“Sometimes they come upon me unbidden, these images of places…At other times I summon them” (Peter Zumthor, Thinking Architecture, 2006, Birkhauser)
Place and memory are intrinsically connected- a place gives us the experiential and behavioral intentions that drive our understanding of it. But what is a place? Is it simply a basic space for prospect and refuge? Is it about the sense of place connected to the sense of security we derive from it? Is a place about the sense of mastery we get from being safe? Does memory lead to the space? What happens to places when people leave and when voices are stilled?
A place is an experience- a space where we do something and that recollection forms, re-forms and informs our memory. Without that experience, there is no memory. ‘This the place where I felt sad because I remembered the good times I had there’- the emotion of the place becomes our memory or ‘I remember the fragrance of jasmine in the garden as I strolled across the lawn that night’. That said memory is timeless or perhaps suspended in time. What you remember as a child, you can remember as an adult- when you recall that memory, it is as if you were a child again. People can bring memories with mementos to a space when they arrive. Places and memories are inseparable.
Memento mori
‘And all the spaces of our past moments of solitude, the spaces in which we have suffered from solitude, enjoyed, desired and compromised solitude, remain indelible within us, and precisely because the human being wants them to remain so. He knows that the space identified with his solitude is creative; that even when it is forever expunged from the present, when henceforth, it is alien to all the promises of the future, even when we no longer have a garret, when the attic room is lost and gone, there remains the fact that we once loved a garret, once lived in an attic. We return to them in our night dreams.’ (Poetics of Space, Gaston Bachelard, 1958)
‘…it seems impossible to distinguish between architecture and life, between spatial situations and the way I experience them.’ (Peter Zumthor, 2006)
Spatial phenomenology is the study of the structures of experience and consciousness in a space (as opposed to the Cartesian system, which perceives the world as a collection of disparate objects, influencing or reacting to each another). Our home is the first place of our memories. Often we seek to create what we lost as we grew up and as designers, often our output is the result of recollections- not deliberately, but almost subconsciously. We may not remember details because details are not important- impressions are.

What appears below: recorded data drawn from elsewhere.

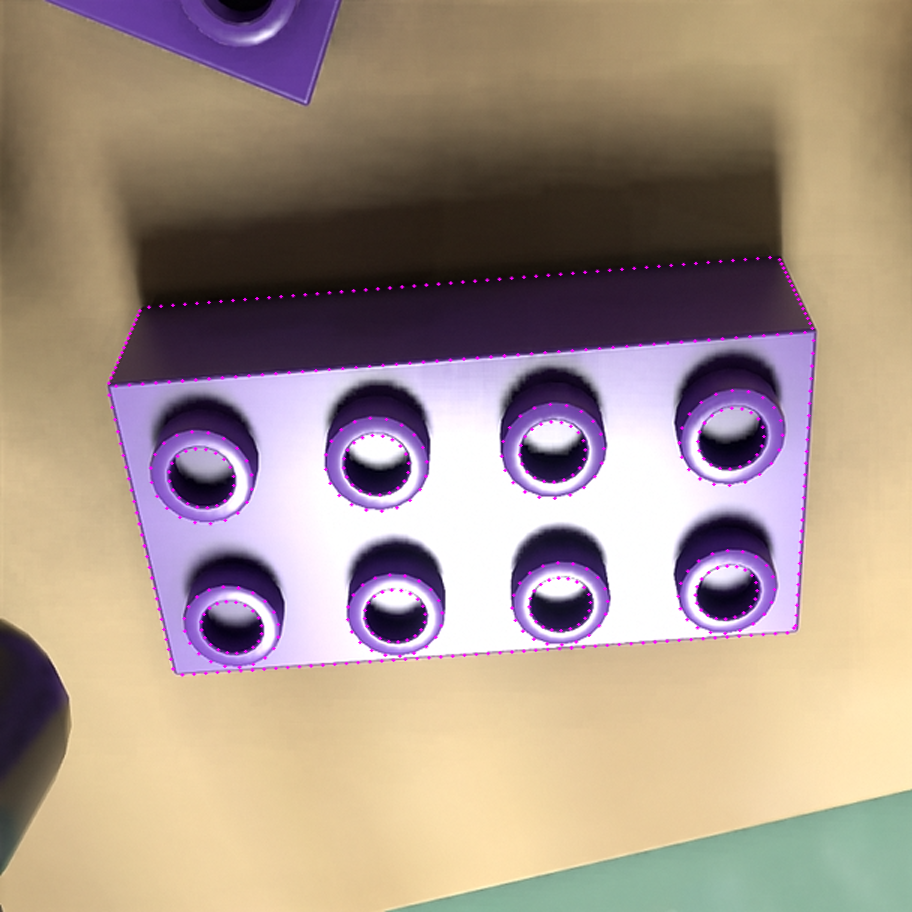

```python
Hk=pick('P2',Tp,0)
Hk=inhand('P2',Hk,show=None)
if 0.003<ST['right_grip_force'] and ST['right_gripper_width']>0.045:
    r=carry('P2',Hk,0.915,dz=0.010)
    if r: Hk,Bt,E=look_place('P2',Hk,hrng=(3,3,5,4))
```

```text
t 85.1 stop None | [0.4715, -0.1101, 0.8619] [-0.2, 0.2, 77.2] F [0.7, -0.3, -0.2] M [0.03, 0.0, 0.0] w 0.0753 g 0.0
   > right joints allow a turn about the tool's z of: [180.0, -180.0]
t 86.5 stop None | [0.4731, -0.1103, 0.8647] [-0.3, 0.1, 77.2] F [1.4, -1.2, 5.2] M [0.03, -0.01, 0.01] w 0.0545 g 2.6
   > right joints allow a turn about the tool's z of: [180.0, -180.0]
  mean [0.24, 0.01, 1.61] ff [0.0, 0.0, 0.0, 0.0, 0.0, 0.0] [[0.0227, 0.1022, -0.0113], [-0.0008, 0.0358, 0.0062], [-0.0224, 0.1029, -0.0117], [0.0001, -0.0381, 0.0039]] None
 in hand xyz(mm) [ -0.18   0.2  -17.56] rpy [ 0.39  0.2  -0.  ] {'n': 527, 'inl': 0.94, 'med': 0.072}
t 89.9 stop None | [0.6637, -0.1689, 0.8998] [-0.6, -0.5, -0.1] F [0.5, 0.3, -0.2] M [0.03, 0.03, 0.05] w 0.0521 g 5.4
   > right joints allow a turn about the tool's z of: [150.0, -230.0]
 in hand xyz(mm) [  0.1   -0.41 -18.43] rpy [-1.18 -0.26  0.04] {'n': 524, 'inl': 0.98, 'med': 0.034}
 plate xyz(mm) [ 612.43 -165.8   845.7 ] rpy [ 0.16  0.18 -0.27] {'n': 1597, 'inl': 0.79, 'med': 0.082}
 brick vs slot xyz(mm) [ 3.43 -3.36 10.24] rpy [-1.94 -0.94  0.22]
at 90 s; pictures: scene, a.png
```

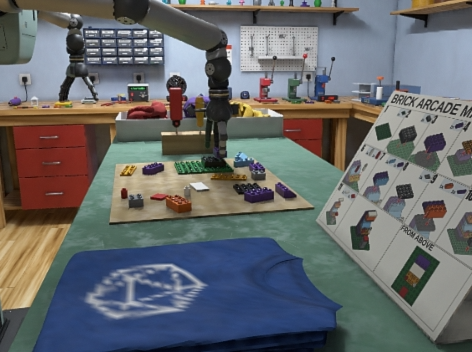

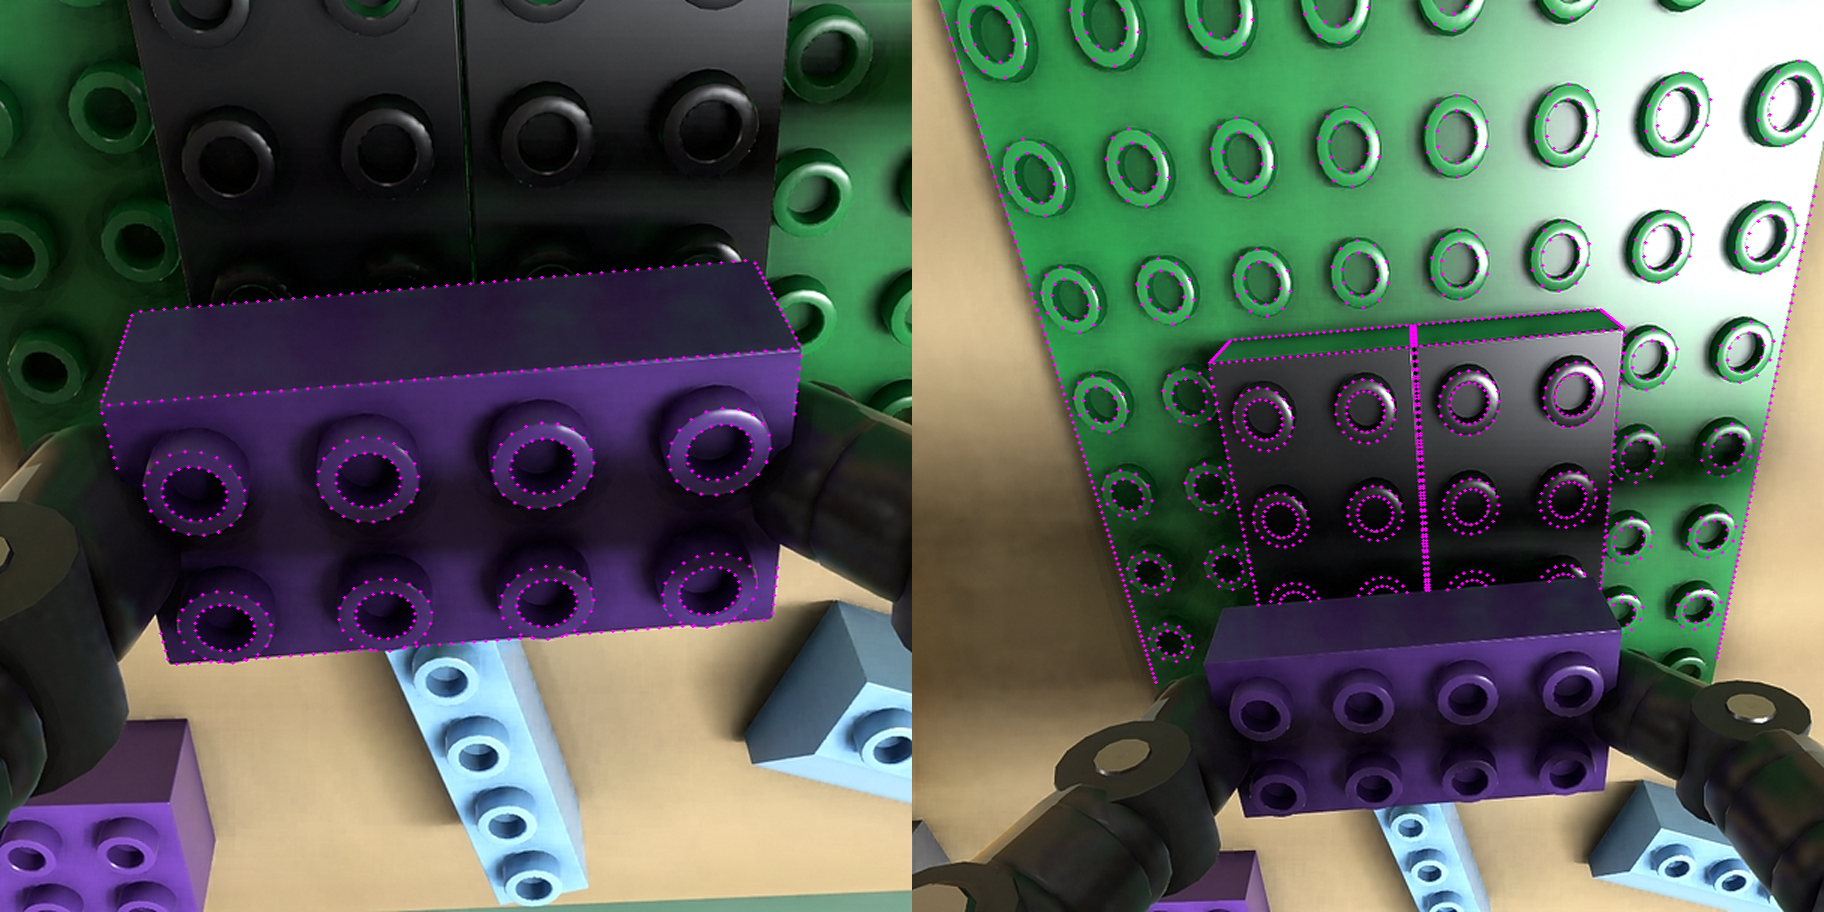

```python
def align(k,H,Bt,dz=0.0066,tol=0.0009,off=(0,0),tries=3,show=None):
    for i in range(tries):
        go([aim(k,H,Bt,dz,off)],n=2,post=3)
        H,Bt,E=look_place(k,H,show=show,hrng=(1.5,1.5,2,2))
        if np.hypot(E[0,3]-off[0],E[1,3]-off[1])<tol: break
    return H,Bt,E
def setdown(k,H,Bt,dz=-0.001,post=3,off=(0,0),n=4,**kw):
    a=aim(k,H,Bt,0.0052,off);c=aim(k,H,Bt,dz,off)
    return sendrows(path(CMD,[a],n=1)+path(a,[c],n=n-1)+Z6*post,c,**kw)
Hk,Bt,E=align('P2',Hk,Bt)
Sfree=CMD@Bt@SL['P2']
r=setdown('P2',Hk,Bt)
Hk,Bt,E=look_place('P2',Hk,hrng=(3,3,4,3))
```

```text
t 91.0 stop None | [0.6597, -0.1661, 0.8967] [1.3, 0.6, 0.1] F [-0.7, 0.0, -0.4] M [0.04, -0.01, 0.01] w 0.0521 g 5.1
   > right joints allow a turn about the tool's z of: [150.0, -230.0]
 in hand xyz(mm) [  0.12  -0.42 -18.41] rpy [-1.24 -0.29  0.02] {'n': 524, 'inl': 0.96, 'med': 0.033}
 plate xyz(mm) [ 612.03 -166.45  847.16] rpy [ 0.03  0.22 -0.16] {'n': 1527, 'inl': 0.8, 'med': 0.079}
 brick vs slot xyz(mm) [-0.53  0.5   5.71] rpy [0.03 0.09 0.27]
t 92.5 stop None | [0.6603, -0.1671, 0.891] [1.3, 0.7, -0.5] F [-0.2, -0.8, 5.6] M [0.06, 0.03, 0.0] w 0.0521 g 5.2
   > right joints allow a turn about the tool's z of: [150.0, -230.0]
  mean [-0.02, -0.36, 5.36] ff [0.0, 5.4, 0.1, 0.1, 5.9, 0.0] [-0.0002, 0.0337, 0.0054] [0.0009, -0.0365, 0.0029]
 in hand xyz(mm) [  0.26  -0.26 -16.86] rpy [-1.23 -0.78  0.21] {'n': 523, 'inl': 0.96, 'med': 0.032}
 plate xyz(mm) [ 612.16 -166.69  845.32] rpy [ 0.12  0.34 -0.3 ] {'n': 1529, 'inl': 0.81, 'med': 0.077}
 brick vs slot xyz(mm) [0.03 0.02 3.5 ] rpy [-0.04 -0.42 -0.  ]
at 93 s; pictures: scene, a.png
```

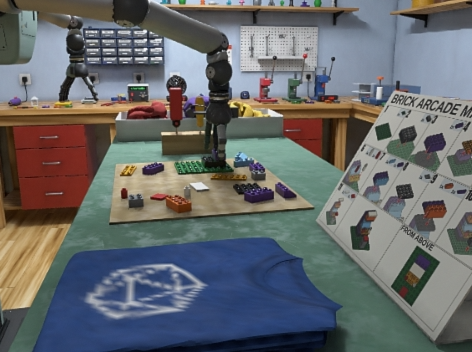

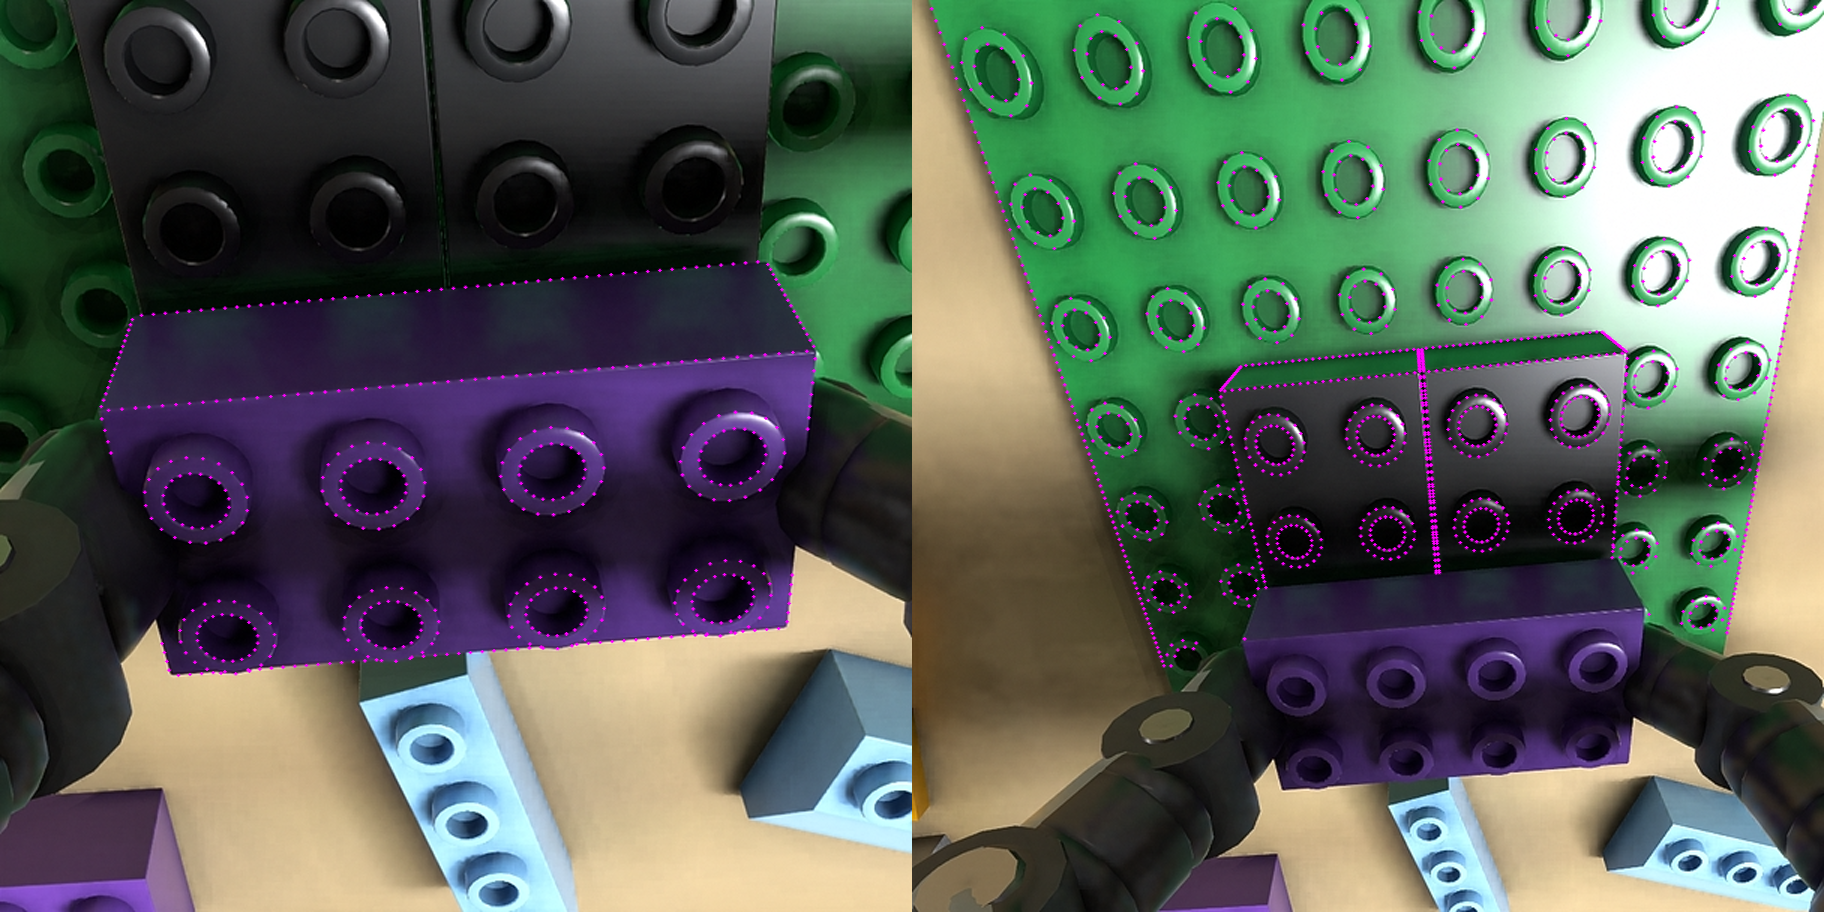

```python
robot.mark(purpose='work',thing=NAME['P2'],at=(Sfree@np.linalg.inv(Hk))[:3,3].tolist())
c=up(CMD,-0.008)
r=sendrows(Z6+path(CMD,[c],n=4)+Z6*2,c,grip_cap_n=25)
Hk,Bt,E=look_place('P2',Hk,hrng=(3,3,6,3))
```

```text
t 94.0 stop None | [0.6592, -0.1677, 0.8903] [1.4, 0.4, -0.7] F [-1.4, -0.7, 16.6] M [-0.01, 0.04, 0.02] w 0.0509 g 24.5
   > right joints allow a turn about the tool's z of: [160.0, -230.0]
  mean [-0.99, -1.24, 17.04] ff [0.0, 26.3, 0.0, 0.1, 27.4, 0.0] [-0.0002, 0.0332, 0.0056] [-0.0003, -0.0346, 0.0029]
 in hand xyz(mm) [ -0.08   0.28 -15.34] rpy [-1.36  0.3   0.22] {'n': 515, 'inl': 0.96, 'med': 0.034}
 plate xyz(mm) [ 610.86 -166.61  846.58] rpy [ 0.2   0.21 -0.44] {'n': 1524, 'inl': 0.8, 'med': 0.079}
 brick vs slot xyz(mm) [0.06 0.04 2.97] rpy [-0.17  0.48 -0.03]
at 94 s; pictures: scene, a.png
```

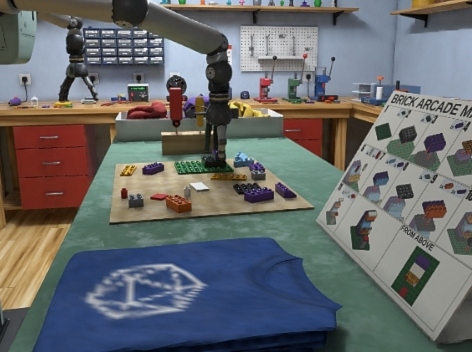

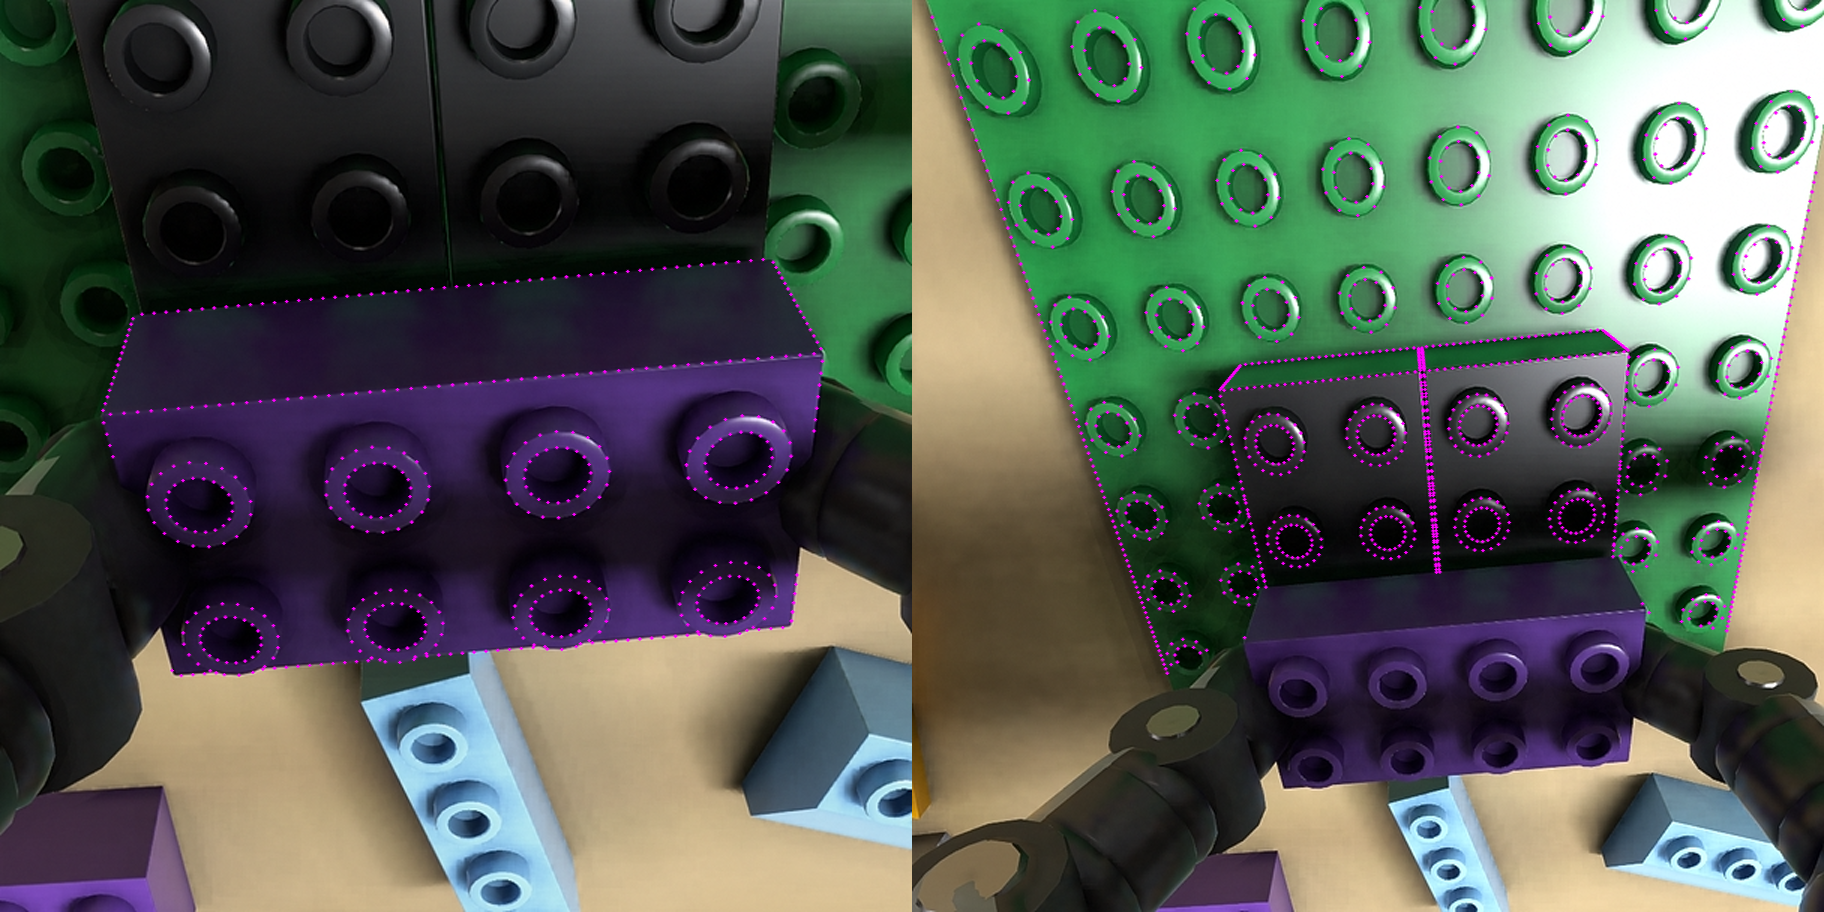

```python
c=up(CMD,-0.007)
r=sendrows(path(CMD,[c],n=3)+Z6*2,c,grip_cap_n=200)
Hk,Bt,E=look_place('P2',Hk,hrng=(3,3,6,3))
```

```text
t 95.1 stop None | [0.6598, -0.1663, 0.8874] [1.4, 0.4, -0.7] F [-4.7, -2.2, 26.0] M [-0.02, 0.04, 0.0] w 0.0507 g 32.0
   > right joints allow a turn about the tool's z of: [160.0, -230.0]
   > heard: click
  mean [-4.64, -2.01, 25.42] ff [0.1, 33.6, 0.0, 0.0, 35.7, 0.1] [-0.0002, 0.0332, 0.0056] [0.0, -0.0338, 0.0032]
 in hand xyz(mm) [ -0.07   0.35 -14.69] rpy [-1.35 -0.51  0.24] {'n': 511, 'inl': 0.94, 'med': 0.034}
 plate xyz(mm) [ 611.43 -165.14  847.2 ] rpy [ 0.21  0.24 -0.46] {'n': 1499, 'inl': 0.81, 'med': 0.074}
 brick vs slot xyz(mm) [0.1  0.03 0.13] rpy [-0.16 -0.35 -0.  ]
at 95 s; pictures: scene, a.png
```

In an age of technology, we can restore memory to a place through photographs and videos. When I look at a photograph of a wall in my house in Delhi, I remember that I picked the lime wash paint and the plaster from it one hot summer afternoon, while listening to a story. The evidence to corroborate that story falls bit by bit even today, swirling bits of lime flakes. I remember how the lime was mixed with water in empty oil drums, the loud noises as the lime slaked, the wiry brown men who climbed up ladders to get at an errant spider or gecko, making wet slapping noises with their straw brushes and the earthy smell of the newly painted walls. The naughty child’s hands, which plucked the walls have been replaced by an adult’s, but the memory of the lime washed walls remains. People who lived, loved and worked in that place are gone and the memory of their death lingers on.